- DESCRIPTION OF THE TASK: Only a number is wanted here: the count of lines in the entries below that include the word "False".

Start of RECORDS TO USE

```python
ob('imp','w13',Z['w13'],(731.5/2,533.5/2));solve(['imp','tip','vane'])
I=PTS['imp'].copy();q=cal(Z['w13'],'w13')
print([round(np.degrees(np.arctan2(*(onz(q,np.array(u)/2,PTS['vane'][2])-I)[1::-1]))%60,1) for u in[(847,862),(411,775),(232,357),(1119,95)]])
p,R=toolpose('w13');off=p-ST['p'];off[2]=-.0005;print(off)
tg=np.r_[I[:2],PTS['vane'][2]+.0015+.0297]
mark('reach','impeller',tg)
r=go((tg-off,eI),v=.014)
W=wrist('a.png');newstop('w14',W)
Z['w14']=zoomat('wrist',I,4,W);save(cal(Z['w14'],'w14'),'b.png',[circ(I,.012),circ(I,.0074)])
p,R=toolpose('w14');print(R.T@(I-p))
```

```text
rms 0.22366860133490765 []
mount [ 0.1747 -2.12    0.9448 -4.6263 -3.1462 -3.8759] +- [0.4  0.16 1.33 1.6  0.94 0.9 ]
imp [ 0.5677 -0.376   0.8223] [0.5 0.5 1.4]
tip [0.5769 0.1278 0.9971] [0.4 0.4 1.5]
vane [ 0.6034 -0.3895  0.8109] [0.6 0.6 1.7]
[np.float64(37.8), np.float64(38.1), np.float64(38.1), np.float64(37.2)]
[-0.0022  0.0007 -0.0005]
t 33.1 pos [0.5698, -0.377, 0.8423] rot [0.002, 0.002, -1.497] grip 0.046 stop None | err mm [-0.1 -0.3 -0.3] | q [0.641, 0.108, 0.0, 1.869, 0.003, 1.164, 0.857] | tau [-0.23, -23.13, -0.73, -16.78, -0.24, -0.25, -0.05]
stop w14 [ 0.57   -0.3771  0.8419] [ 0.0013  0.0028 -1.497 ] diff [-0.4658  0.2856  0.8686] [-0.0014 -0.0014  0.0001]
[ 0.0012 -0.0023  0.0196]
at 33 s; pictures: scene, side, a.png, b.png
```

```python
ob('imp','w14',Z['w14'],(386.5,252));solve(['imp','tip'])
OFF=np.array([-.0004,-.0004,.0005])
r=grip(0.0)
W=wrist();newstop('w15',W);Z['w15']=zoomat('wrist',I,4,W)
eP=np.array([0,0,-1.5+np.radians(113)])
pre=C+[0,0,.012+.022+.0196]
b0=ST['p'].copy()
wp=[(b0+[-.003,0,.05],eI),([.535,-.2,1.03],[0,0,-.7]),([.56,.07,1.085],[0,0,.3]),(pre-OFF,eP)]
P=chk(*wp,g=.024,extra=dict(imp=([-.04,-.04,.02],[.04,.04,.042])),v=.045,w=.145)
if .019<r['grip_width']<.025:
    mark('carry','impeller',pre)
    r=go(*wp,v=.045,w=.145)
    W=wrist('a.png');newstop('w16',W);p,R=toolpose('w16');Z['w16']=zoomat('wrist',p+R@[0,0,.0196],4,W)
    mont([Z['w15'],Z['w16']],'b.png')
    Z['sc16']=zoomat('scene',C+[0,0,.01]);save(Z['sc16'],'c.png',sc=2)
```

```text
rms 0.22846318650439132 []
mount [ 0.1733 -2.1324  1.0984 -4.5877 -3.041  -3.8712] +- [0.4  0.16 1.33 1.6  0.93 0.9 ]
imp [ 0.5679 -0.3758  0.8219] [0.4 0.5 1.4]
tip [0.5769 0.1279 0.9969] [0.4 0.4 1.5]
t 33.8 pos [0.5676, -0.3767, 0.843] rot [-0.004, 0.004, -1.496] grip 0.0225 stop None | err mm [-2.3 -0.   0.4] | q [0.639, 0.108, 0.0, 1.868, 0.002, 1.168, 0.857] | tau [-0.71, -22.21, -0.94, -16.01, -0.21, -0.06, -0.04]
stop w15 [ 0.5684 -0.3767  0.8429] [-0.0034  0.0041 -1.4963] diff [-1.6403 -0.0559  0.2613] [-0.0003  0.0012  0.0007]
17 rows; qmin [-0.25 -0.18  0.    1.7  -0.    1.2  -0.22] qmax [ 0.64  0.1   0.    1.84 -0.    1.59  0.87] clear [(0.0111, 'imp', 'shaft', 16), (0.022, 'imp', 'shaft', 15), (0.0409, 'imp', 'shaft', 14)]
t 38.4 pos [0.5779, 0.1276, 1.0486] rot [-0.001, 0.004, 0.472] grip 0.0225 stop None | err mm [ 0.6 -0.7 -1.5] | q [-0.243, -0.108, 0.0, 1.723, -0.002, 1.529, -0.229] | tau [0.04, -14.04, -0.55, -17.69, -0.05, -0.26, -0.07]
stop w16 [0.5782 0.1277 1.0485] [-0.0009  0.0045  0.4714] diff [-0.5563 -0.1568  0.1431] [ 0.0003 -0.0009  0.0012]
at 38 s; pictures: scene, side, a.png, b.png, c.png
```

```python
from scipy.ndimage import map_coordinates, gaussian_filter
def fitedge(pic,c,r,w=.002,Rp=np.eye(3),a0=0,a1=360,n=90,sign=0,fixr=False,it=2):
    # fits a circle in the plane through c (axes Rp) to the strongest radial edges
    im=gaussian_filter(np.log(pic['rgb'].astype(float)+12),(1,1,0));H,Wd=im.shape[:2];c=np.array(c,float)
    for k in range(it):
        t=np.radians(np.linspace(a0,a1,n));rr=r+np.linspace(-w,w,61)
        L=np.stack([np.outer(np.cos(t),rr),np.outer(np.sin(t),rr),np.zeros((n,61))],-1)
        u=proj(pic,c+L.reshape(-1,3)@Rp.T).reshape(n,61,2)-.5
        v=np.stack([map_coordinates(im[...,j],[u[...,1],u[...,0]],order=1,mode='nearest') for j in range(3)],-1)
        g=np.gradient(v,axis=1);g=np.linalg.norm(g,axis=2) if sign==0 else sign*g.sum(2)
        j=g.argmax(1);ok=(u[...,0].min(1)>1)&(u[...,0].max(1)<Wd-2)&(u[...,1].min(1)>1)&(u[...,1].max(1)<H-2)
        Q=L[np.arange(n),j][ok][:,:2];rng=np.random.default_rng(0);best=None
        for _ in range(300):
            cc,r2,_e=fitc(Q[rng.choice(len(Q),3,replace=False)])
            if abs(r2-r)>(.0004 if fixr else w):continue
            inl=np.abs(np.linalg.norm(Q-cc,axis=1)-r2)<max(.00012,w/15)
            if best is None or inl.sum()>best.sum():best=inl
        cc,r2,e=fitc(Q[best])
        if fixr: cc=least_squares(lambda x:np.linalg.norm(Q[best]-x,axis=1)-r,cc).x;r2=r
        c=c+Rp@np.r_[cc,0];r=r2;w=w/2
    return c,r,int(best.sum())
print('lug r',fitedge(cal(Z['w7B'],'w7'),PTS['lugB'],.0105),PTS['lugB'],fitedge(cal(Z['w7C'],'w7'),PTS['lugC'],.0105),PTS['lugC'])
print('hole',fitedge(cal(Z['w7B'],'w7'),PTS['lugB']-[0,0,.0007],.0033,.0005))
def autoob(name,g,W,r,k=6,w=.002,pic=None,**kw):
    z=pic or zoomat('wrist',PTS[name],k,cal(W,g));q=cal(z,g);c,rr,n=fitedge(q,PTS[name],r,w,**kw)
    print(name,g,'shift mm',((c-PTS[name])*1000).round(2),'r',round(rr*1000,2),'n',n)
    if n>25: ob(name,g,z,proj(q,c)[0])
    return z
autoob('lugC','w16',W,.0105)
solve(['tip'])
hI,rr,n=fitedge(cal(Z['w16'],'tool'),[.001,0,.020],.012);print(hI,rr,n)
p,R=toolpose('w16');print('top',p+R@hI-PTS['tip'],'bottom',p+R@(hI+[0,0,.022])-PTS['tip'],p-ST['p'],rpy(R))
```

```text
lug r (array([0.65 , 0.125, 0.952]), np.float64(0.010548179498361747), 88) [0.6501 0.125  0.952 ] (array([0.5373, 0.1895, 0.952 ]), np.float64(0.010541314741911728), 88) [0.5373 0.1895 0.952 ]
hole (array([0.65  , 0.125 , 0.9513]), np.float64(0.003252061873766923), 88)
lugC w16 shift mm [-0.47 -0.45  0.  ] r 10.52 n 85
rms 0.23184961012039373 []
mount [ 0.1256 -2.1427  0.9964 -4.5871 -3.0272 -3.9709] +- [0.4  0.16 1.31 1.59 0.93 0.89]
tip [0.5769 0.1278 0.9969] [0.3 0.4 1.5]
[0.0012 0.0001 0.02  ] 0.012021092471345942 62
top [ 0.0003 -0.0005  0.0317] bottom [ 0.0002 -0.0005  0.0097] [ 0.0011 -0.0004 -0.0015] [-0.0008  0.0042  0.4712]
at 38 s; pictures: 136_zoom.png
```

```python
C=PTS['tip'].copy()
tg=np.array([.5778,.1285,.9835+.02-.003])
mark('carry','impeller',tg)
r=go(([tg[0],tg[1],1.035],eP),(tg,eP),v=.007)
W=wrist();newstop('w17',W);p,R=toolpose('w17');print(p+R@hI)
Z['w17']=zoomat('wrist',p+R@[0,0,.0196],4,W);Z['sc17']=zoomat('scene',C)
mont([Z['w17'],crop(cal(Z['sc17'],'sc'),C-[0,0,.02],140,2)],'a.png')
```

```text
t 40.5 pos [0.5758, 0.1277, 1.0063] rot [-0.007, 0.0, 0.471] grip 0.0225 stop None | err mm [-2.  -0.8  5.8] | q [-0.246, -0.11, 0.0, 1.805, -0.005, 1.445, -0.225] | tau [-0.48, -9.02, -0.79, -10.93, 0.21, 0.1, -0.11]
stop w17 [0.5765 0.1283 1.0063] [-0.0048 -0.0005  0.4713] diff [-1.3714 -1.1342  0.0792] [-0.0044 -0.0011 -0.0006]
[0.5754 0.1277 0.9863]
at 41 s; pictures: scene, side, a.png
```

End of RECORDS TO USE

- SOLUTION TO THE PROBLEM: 2